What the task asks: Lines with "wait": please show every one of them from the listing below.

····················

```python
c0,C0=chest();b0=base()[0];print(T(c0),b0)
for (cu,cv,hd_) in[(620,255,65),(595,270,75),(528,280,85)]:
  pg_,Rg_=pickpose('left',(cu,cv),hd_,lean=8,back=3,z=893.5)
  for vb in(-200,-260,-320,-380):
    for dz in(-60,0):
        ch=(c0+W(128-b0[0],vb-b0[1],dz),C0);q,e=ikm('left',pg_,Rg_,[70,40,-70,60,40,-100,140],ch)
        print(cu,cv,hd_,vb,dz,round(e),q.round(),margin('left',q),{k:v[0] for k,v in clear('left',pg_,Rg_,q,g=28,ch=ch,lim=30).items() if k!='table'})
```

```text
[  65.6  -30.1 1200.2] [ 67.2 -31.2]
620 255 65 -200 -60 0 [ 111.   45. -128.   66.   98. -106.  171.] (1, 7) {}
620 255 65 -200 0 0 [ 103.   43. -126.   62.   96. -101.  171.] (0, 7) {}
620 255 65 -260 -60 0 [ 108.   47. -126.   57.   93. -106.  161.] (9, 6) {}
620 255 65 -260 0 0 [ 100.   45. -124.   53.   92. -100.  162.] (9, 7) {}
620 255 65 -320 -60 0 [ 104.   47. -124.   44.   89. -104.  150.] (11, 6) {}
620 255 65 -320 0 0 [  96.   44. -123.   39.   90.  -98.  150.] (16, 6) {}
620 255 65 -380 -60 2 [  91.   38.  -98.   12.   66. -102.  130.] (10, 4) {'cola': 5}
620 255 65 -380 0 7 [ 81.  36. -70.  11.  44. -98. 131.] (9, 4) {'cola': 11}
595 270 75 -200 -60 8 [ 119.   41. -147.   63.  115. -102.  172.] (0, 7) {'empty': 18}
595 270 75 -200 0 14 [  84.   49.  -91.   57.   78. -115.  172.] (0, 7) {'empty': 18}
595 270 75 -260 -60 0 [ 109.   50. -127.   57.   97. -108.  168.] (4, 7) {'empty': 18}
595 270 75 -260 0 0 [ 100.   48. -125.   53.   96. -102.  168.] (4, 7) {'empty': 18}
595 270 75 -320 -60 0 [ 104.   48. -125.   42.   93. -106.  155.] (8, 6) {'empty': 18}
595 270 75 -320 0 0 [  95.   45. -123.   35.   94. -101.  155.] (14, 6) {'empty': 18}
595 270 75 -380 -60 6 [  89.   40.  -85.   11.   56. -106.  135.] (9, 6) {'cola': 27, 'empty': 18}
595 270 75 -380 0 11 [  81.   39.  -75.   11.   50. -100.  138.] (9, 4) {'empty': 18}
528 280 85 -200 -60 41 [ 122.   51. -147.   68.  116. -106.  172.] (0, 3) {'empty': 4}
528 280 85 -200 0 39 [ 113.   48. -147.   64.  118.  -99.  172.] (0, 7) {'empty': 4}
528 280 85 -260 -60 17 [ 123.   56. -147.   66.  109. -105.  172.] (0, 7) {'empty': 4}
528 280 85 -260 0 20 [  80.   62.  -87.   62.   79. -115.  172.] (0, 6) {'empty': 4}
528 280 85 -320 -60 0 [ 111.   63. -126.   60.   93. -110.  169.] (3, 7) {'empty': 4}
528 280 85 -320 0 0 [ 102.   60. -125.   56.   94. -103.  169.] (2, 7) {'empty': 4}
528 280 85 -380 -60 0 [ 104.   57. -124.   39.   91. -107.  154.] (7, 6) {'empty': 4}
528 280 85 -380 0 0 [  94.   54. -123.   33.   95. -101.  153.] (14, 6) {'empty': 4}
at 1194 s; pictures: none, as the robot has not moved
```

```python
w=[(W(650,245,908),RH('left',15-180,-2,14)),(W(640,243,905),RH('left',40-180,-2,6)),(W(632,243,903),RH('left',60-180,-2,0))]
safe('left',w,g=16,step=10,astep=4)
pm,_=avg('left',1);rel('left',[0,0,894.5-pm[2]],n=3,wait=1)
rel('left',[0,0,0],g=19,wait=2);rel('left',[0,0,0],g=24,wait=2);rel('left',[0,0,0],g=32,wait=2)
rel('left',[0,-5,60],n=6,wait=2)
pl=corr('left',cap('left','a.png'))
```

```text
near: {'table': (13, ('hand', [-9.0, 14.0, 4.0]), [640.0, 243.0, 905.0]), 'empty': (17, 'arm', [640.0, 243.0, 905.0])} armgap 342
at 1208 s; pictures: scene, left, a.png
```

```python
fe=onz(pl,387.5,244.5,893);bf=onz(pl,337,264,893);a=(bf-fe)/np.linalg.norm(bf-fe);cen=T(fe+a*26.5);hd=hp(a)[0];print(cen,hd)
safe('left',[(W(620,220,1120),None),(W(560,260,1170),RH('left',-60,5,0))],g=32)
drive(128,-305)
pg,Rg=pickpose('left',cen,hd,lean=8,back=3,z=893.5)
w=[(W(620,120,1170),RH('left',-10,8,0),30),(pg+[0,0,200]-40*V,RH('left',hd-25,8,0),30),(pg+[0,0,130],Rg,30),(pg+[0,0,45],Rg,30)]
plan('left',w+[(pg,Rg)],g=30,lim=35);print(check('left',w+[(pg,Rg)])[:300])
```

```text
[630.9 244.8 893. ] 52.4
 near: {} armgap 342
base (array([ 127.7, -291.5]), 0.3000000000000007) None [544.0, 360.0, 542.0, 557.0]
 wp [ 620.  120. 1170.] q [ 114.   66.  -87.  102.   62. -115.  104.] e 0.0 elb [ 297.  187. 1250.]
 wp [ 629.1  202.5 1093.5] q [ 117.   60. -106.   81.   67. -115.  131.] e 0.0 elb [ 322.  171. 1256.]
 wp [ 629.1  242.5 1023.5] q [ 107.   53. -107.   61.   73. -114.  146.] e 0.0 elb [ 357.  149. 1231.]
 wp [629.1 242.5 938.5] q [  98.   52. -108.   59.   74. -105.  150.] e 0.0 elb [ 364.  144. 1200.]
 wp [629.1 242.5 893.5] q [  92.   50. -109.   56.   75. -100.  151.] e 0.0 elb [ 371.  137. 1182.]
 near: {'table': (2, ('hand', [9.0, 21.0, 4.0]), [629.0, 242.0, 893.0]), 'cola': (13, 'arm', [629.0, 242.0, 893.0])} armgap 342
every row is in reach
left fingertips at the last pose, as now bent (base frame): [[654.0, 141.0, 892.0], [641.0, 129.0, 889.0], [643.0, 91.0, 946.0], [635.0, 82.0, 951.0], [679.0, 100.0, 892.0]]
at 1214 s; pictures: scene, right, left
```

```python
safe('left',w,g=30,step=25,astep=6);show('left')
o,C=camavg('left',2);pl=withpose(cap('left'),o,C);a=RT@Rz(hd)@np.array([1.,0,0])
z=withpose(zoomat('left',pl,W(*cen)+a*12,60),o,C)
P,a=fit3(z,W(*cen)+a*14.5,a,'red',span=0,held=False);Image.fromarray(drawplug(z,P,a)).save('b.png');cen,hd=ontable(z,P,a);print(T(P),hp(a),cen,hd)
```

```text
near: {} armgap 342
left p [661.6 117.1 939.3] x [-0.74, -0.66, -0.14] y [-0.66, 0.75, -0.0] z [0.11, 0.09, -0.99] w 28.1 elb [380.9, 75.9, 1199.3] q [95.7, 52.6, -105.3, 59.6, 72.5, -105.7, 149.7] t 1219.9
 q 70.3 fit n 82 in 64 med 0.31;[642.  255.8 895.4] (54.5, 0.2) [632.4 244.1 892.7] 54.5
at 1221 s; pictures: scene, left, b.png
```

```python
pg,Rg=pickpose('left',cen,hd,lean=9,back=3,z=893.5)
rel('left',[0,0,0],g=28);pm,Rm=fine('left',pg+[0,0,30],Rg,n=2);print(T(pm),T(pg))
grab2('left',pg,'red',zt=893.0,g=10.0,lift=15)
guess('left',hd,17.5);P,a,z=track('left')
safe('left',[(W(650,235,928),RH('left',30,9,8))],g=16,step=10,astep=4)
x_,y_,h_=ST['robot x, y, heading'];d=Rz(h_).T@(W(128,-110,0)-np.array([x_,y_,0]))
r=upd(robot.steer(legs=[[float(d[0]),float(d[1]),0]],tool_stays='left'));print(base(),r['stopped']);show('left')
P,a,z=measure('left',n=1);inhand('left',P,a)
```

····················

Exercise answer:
pm,_=avg('left',1);rel('left',[0,0,894.5-pm[2]],n=3,wait=1)
rel('left',[0,0,0],g=19,wait=2);rel('left',[0,0,0],g=24,wait=2);rel('left',[0,0,0],g=32,wait=2)
rel('left',[0,-5,60],n=6,wait=2)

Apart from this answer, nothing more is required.